How can Jesus be one Being with the Father when John 17:21-23 teaches that we too are to be one in purpose?

Christians have always held that Jesus is one in purpose with the Father, and they use this John 17:21-23 text in order to demonstrate this point. Obviously the disciples are not one physical body, and they are quite separable (i.e., they exist quite independently of each other). So the best they can be one is in their purpose. Similarly, the Father and Son work in perfect harmony with each other. But Christians also hold that the Father and the Son have a oneness to them that is much deeper than a oneness of purpose. They not only have the same nature, but they make up the same Being.

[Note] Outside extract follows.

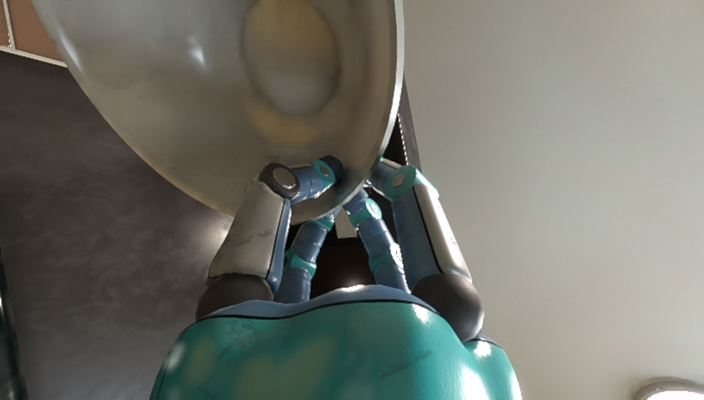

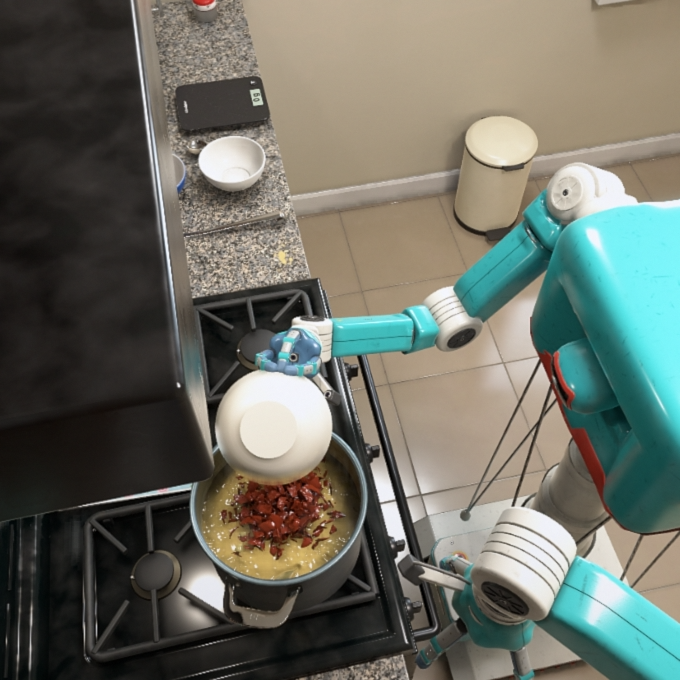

God is divine by nature (Galatians 4:8), since God has always been God (Psalm 90:2), and is definitely not a man (Hosea 11:9). There is no qualifier here in the Hebrew of Hosea 11:9, so God is not a mere man, a so-so man, a woman, or even an exalted man. He's not a man at all by nature.

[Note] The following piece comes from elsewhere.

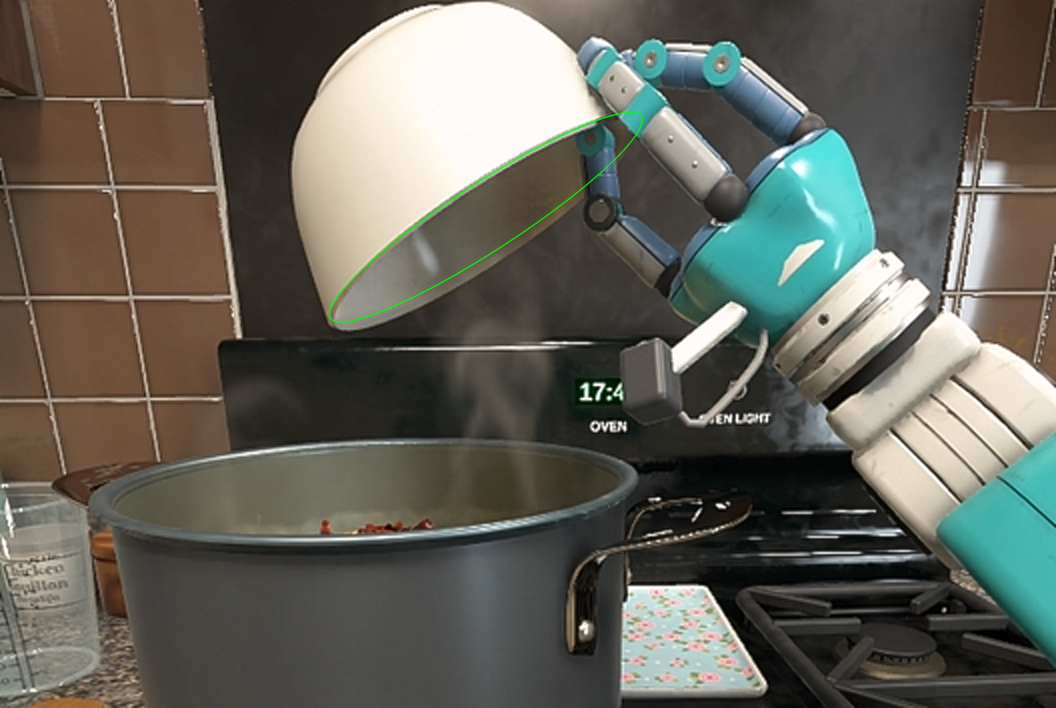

Jesus is called "God" in the Bible (Jn. 1:1-3, 14, and 18, 20:28-29, Romans 9:5, Colossians 2:8-9, and Hebrews 1:6-14), so certainly He must at least have God's nature. In other words, He is just as much God as the Father is, and that is why Jesus demands the same honor that the Father gets (Jn. 5:23). So the Father and the Son must have a oneness that is of their very nature. Since LDS give some honor to the Father (like prayer) that they do not give to the Son, they devalue the Son.

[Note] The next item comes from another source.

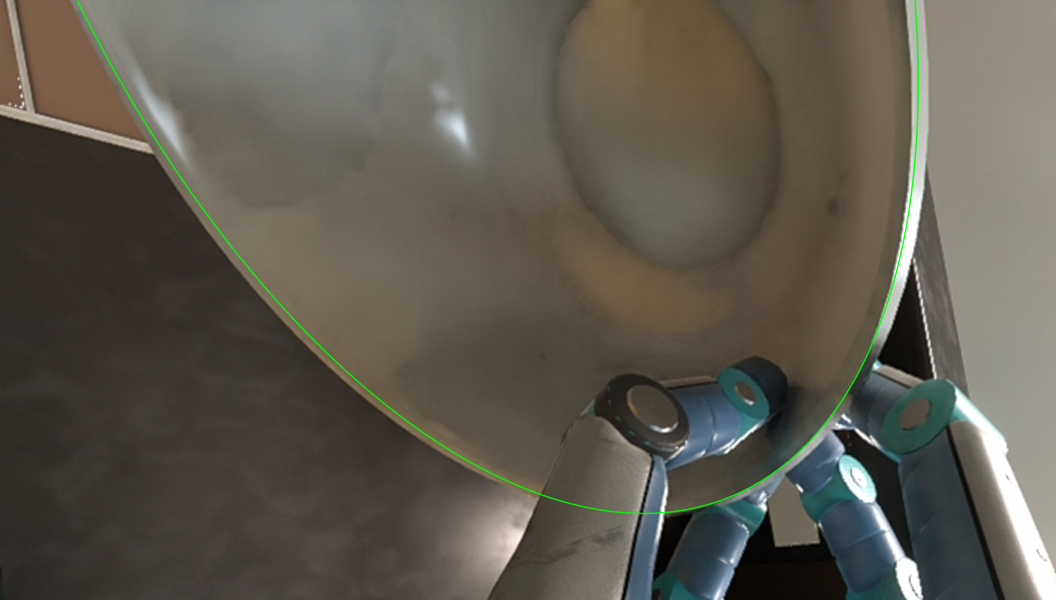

Now of course LDS and others will say that Jesus was and is still clearly a man (e.g., 1 Timothy 2:5). But all this shows is that Jesus had another nature as of 2,000 years ago in which He wasn't God. (For more on the two natures of Christ, see my comments on John 10:34.)

The Father and the Son also have a oneness in which they share their very Being eternally. Jesus Himself taught that we were to worship God and serve Him alone (Matthew 4:10). Jesus received worship and commended those who gave it to Him (e.g., Mt. 28:17-20 and Jn. 20:28-29). So Jesus is this "Him" that we are commanded to worship alone. Yet in Jn. 4:23 Jesus says that the true worshippers will worship the Father. So the Father is also this "Him" that we are commanded to worship alone. If the Father and the Son were separate gods who are simply one in purpose and nature, then worshipping both of them would not make any sense according to Mt. 4:10. Further, this "Him" doesn't even know of any other god beside "Him" (Isaiah 40:12-28, 43:10, 44:6, 8, and 24). If Jesus was speaking as Jehovah in these Isaiah passages as LDS like to assert, then why doesn't He know of a separate God on His own team, viz., His Father who is to receive true worship? As a result, it makes a lot more sense, as strange as it may be, to be faithful to what the Bible teaches and hold that the Father and the Son are not only one in purpose and nature, but also in Being.